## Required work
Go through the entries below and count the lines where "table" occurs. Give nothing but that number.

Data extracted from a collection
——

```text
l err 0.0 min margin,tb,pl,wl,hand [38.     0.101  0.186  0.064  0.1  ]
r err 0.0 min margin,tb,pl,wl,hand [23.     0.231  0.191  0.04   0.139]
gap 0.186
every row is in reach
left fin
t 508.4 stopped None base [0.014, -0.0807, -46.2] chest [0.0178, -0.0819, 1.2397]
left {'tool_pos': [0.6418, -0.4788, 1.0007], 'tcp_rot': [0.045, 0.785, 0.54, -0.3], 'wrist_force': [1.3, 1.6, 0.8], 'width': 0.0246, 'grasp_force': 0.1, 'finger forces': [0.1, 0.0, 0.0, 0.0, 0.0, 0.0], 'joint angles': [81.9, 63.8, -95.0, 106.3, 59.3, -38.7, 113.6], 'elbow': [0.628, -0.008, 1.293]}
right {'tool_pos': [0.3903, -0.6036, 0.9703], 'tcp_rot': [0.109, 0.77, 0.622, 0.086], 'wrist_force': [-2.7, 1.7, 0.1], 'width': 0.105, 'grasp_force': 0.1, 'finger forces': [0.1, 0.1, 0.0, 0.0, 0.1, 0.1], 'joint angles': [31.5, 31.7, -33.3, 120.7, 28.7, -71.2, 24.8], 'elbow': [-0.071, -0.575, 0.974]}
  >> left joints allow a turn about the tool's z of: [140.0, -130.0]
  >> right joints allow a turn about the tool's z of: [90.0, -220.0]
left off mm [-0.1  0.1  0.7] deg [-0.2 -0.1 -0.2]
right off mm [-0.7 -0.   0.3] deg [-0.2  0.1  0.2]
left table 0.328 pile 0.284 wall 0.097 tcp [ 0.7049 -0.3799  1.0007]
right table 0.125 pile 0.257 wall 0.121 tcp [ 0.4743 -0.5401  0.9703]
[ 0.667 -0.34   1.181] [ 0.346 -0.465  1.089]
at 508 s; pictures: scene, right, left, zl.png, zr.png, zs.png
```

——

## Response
2